OCHA/D. Schreiber Les affrontements intercommunautaires en République centrafricaine ont entraîné le déplacement de dizaines de milliers de gens

Tout génocide est un humanocide. Ce constat emprunté à Eric-Emmanuel Schmitt nous rappelle qu’un génocide, même éloigné géographiquement, n’est pas celui des autres, d’un peuple éloigné avec lequel nous n’avons aucune attache. Un génocide, quelque qu’il soit, est celui de l’humanité toute entière qui se poignarde et anéantit une partie d’elle-même.

N’oublions pas…100 jours d’horreur, 1 million de morts, c’était il y a 20 ans au Rwanda. À date, le dernier génocide répertorié en tant que tel. Le dernier ? Pas sûr quand autant de pays sont encore plongés dans les horreurs de la guerre civile comme en Syrie ou en Centrafrique.

La République centrafricaine, où Chrétiens et Musulmans se déchirent, se rapproche du schéma génocidaire, soit «l’extermination physique, intentionnelle, systématique et programmée d’un groupe ou d’une partie d’un groupe en raison de ses origines ethniques, religieuses ou sociales».

Mais une certaine pudeur lâche ou lâcheté pudique, empêche la communauté internationale de trouver une réponse adéquate dès que pointent des signes avant-coureurs d’une mécanique de l’horreur génocidaire. Pourquoi attendre un x nombre de morts avant d’intervenir ? Un mort, en raison de son appartenance ethnique, est un mort de trop !
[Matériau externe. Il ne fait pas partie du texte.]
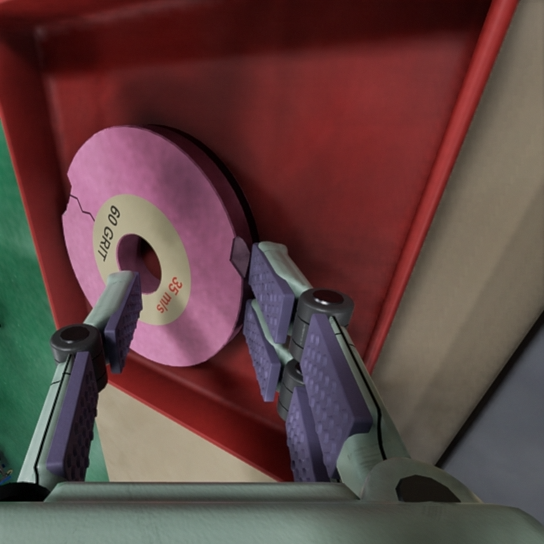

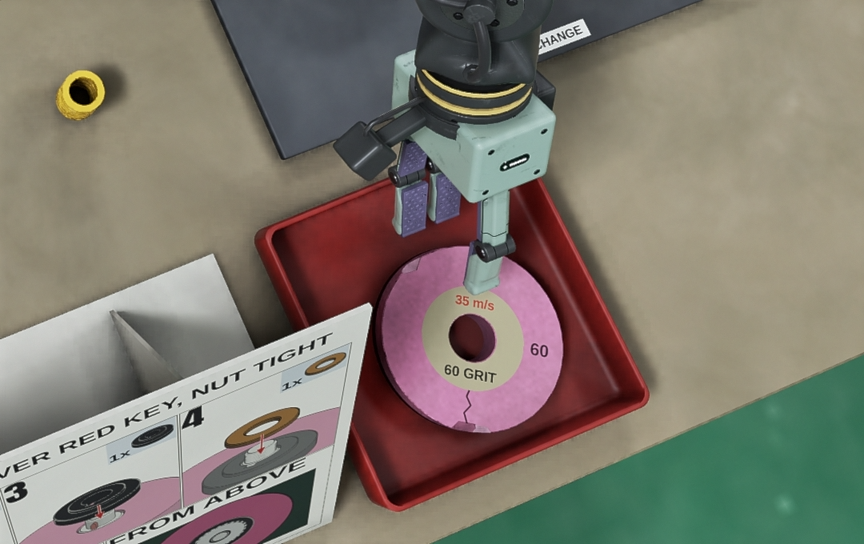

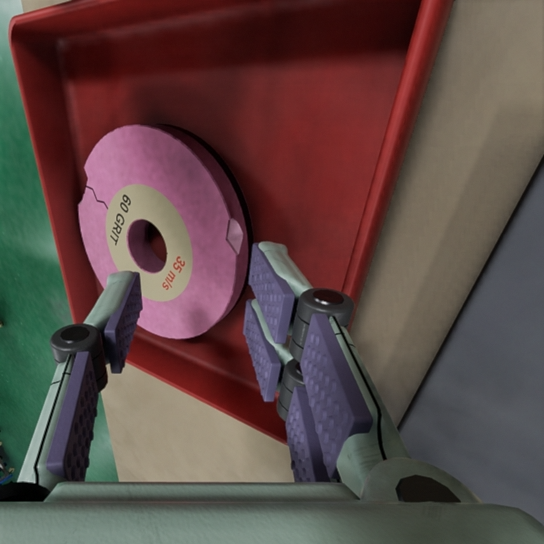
Le bourbier centrafricain est le triste exemple d’un pays qui sombre, et les grands capitaines de ce monde regardent le naufrage sans bouger. Pourquoi le Canada, membre de la francophonie, est-il absent en Centrafrique ? Pourquoi rester sourd aux appels du secrétaire général de l’ONU, Ban Ki-moon, qui a confirmé le 5 avril qu’une épuration ethnico-religieuse était une réalité dans le pays ?
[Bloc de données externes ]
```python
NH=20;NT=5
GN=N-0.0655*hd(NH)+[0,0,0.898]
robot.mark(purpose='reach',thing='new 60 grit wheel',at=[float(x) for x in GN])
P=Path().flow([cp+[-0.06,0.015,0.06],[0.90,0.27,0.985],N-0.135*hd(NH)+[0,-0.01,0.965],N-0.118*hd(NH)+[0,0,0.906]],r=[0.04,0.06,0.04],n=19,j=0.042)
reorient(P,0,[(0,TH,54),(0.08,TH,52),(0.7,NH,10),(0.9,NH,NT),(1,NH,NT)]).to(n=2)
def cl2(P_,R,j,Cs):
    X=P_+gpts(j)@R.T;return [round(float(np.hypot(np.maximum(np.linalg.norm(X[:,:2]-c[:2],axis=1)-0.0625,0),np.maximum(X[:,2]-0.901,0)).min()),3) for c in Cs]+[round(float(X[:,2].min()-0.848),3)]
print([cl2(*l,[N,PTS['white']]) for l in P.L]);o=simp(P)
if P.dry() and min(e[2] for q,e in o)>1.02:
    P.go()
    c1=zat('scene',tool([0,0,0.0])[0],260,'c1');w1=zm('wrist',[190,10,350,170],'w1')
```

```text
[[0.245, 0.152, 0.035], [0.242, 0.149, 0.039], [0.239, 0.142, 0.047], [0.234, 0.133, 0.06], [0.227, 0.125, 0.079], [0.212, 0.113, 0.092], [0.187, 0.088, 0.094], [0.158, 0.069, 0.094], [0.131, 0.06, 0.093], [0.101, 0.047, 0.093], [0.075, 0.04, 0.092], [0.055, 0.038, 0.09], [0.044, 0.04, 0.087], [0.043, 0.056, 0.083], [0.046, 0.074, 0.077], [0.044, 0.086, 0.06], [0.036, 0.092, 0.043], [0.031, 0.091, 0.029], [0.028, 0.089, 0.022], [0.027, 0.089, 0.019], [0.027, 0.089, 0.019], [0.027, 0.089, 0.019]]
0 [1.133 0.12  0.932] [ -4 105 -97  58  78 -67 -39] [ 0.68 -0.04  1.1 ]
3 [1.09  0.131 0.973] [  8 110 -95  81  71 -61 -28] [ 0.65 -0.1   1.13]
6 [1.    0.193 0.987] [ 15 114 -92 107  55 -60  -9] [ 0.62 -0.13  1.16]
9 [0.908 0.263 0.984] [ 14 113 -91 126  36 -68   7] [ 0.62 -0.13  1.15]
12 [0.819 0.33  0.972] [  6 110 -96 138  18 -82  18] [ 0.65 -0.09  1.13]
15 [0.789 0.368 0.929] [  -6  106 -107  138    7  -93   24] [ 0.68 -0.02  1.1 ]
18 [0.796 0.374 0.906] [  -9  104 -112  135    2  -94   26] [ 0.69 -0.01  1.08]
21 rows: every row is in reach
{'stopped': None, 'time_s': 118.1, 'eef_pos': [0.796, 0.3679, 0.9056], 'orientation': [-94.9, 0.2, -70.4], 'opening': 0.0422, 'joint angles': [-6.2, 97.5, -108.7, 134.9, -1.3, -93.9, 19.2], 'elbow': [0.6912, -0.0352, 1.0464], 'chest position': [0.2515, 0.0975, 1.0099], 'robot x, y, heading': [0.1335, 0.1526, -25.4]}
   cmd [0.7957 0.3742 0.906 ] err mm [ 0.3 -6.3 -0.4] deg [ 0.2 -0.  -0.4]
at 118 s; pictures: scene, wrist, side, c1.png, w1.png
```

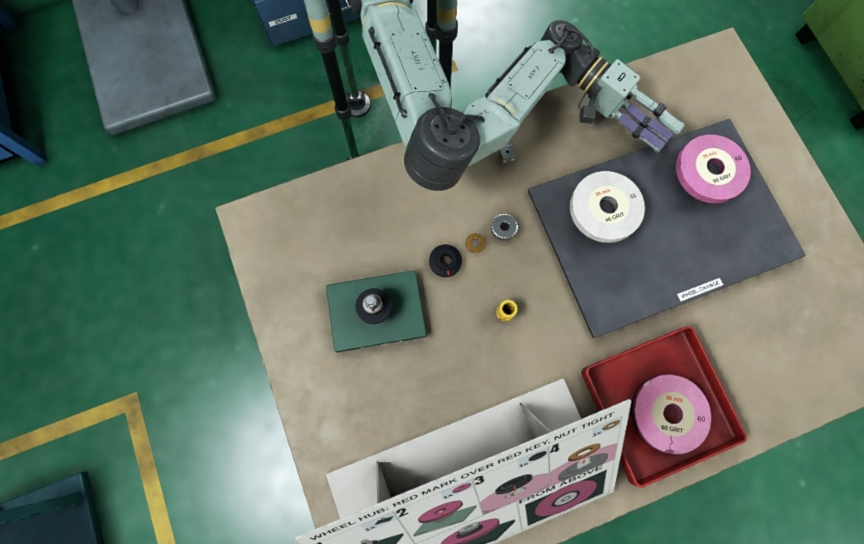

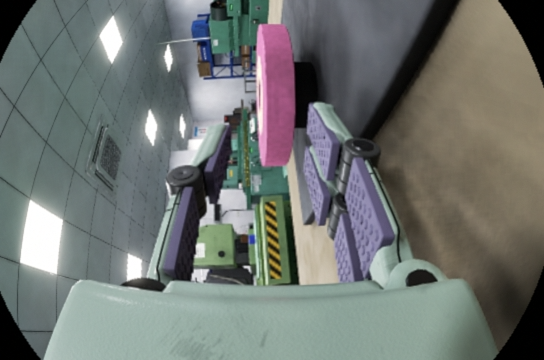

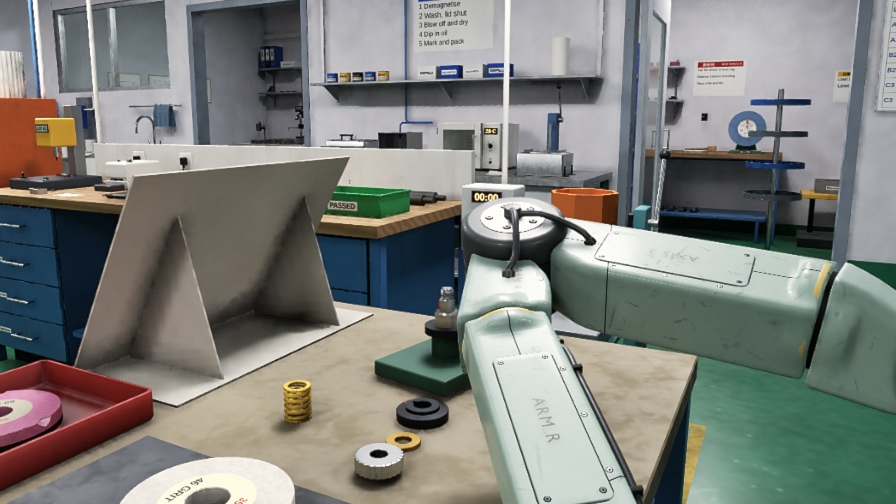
Le lieutenant-général Roméo Dallaire, qui a senti de près les odeurs de la folie humaine, le déplorait la semaine passée. Le schéma se répète bel et bien en Centrafrique. Les ONG estiment qu’environ 6000 enfants soldats combattent au sein des milices chrétiennes et musulmanes, et selon Dallaire, ce recrutement massif est un signe avant-coureur, car « rien n’arrête un enfant soldat endoctriné et drogué ».

Sous couvert du devoir de non-ingérence, ou plus concrètement, parce que la République centrafricaine n’est pas un pays stratégique dans la diplomatie contemporaine guidée par les intérêts privés, on envoie pour soulager sa conscience une poignée de soldats de maintien de la paix…
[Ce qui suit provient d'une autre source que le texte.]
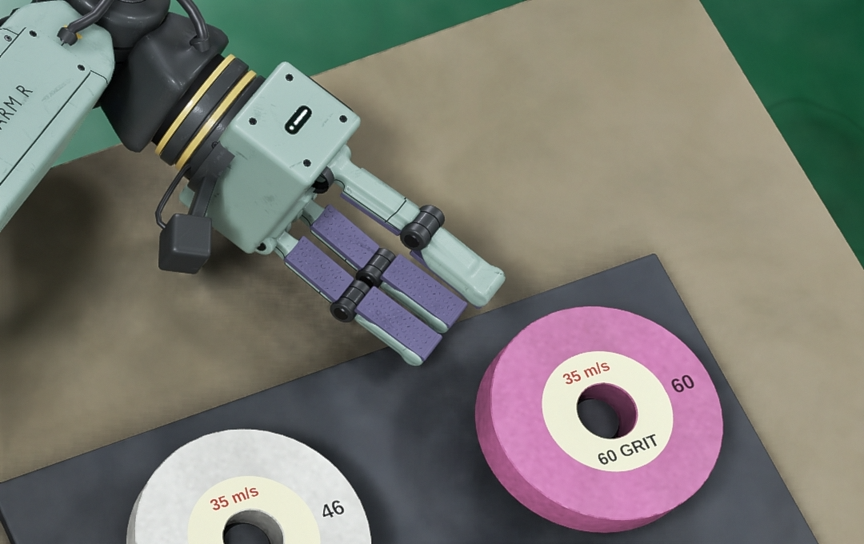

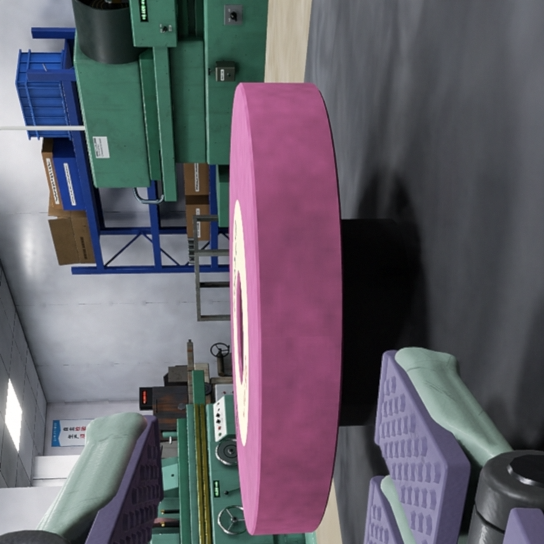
Mais dans la mesure où c’est une partie de l’humanité, quelque soit sa couleur, son ethnie et la distance géographique qui nous sépare d’elle, qui est en train de mourir, un effort collectif des « grandes Nations » devrait être une réponse naturelle.

Oui, les commémorations sont essentielles pour l’histoire et le devoir de mémoire des victimes. Mais il semblerait que les hommes oublient facilement, et ne veulent pas voir que la Centrafrique est le Rwanda d’il y a 20 ans.